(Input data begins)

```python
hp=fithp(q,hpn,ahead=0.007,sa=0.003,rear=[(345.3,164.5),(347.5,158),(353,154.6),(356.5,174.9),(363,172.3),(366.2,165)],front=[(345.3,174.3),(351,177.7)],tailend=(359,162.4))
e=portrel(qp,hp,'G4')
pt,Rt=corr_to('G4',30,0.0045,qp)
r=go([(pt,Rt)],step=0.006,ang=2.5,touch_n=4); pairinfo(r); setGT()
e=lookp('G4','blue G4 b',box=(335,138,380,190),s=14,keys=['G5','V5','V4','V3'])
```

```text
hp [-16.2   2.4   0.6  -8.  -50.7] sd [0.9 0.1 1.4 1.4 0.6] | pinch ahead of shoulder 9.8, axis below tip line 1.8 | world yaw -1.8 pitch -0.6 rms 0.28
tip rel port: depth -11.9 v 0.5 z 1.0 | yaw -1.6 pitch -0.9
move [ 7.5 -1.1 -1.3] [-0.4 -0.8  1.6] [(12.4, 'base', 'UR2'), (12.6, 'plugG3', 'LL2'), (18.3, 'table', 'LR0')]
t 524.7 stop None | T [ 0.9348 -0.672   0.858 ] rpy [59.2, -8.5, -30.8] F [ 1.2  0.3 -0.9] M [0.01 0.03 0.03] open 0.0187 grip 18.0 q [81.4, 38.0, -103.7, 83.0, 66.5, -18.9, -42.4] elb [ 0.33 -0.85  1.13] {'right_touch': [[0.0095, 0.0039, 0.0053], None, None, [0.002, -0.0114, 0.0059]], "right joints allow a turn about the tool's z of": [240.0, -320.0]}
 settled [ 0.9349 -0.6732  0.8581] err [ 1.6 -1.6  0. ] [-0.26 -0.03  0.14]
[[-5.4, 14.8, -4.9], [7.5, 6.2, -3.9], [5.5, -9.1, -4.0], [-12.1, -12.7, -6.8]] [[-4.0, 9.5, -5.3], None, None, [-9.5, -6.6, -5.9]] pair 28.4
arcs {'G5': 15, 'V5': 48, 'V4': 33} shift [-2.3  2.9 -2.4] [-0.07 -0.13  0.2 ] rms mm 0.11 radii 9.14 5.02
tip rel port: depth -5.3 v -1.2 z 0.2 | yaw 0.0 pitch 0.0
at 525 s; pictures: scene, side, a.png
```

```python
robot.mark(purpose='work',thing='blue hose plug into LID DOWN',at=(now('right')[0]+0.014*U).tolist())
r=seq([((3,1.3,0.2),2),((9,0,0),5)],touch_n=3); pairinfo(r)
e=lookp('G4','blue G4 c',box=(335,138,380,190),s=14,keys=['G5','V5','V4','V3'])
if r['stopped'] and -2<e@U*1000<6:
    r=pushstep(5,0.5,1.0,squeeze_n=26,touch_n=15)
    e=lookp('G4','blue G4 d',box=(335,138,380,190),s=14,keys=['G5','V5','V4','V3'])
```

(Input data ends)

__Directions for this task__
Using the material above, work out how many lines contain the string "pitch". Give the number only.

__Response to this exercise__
3